Cleaning up
Thursday, March 4, 2010 9:36:13 PM
My Mac Pro is 3 years old. I think it is old enough for a regular PC. Mac Pro is designed for easy servicing. Unlike many recent Apple products, which has no user serviceable parts (including battery!), Mac Pro seems like designed to be maintained very easily. Opening the case is very trivial. Replacing hard disks was like joke; they are on racks. I struggled a little with the graphics card and finally removed it (the small "thing" at the end of PCIe slot confused me (by the way, all 4 of my hard disk racks are full now). I still don't remember which way I pushed it, but I've got the card removed safely. My current apartment, for some rather peculiar reason, has almost no dust at all! But last few apartments we've lived had/collected a lot of dust around the case. After gently removing graphics card, I have removed the top cover (the metal casing covering entire aluminum heat sink and fan) and cleaned the dust around it. Also sprayed grease into GPU fan.
I also remember my memory banks were too hot, like around 80 degrees Celsius. I thought there may be something wrong either with the fan right next to memory banks or with the heat sinks attached to DIMMs. Using vacuum cleaner at low speed and reversing from air intake to output, I managed to clean a lot of dirt off from the fans and heat sinks.
I then removed the aluminum/plastic cage surrounding memory slots and then removed the CPU heat sinks' cover. Then used the same technique for cleaning the dust. It appears like CPU heat sink and fan did not collect as much dirt. I then removed the casing at the bottom completely and used vacuum cleaner to suck all dirt, at low speed.

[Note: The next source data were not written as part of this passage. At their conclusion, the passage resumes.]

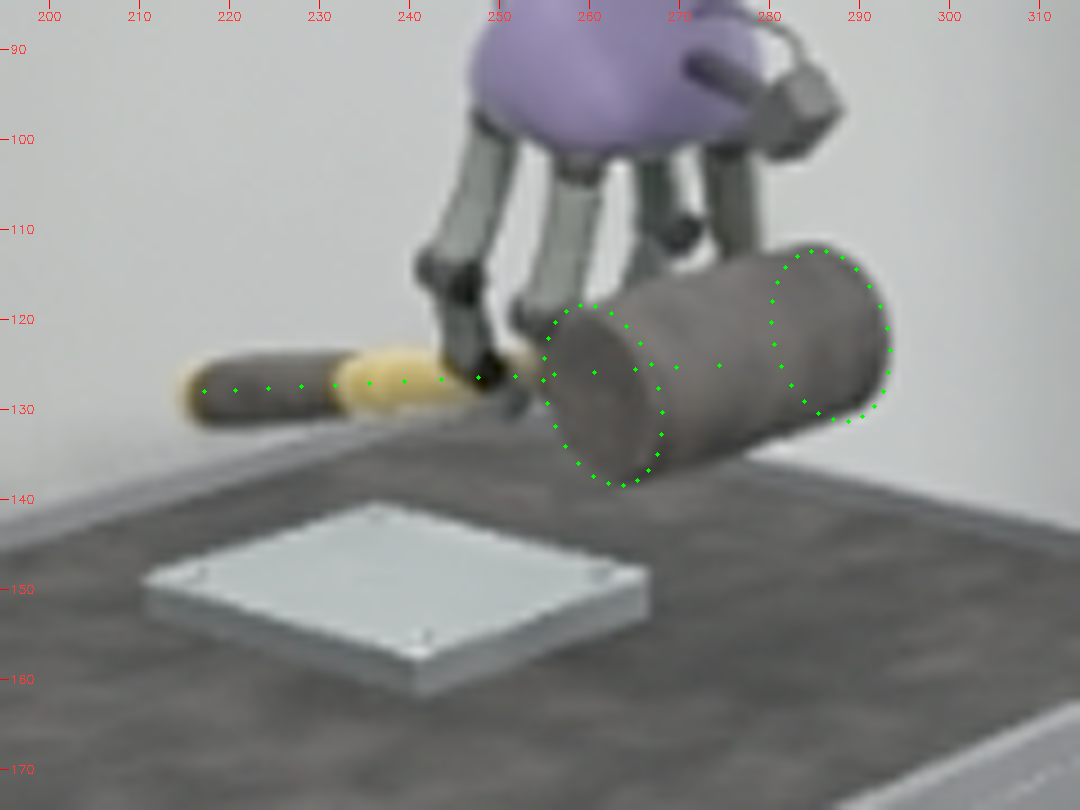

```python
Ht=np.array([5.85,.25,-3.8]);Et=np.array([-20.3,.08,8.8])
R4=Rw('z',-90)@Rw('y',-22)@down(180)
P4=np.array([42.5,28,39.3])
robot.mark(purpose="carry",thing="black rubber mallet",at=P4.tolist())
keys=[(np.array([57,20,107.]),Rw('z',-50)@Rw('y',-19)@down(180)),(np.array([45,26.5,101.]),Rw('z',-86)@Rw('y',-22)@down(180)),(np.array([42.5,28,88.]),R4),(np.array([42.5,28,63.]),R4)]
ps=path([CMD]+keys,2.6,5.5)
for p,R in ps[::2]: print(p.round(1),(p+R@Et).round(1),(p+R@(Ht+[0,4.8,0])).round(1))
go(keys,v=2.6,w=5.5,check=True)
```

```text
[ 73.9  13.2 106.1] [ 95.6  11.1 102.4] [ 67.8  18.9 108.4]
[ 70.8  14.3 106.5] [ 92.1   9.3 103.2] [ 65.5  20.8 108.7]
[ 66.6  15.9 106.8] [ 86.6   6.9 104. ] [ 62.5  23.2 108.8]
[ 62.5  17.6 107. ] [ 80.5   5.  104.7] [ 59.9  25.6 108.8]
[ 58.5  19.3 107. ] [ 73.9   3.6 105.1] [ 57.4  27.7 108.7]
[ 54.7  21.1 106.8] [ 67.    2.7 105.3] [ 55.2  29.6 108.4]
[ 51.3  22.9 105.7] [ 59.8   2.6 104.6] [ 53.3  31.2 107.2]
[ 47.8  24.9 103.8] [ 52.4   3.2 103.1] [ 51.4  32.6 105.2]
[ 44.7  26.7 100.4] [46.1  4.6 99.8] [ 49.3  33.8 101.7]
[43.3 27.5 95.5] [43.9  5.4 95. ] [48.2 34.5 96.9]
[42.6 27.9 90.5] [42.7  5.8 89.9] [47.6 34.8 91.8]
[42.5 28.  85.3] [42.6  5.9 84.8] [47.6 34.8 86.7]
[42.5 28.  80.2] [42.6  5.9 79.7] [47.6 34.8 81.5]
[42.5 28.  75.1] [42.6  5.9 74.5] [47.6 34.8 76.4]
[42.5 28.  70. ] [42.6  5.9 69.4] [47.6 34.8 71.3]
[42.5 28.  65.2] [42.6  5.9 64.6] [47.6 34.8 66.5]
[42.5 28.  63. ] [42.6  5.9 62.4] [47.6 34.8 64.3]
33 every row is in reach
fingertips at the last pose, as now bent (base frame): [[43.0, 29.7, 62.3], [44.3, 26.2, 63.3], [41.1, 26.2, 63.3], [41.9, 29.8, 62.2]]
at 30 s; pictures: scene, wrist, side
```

It's now power supply's turn... I have removed DVD rack, very easily, and the BSD hard disk (IDE) then reached power supply fan. I've first used vacuum cleaner to suck all the dirt, then inverted it and applied air from rear of the casing and therefore all dust dropped into the DVD bay (which was empty).
After some cleaning, I think my Mac Pro shines better than before and makes almost no noise again!
After I've bought Mac Pro, I've mentioned how silent it is to one of my colleagues and he, as an old-timer, said "they use wide fans". That is, radius of fans is larger than normal PCs. They probably can do better air intake than regular PC power supplies or CPU coolers at lower revolutions (lower speed).
On Mac Pro, we have aluminum heat sink "towers", probably around 8 inches tall, on top of CPUs and then there is a fan at the front of the case, instead of fan for each CPU. This makes much less noise. My CPU temperature is around 27-30 degrees Celsius on idle (ambient is around 22 I think). When I use all CPUs, temperature increases up to 50-56 degrees and does not seem like to exceed it (or, Mac Pro's fans kick in very early and stabilize temperature around it).
I like Mac Pro's casing; very easy maintenance, very silent (after cleanup of course
) and very "cool" for semiconductors to survive.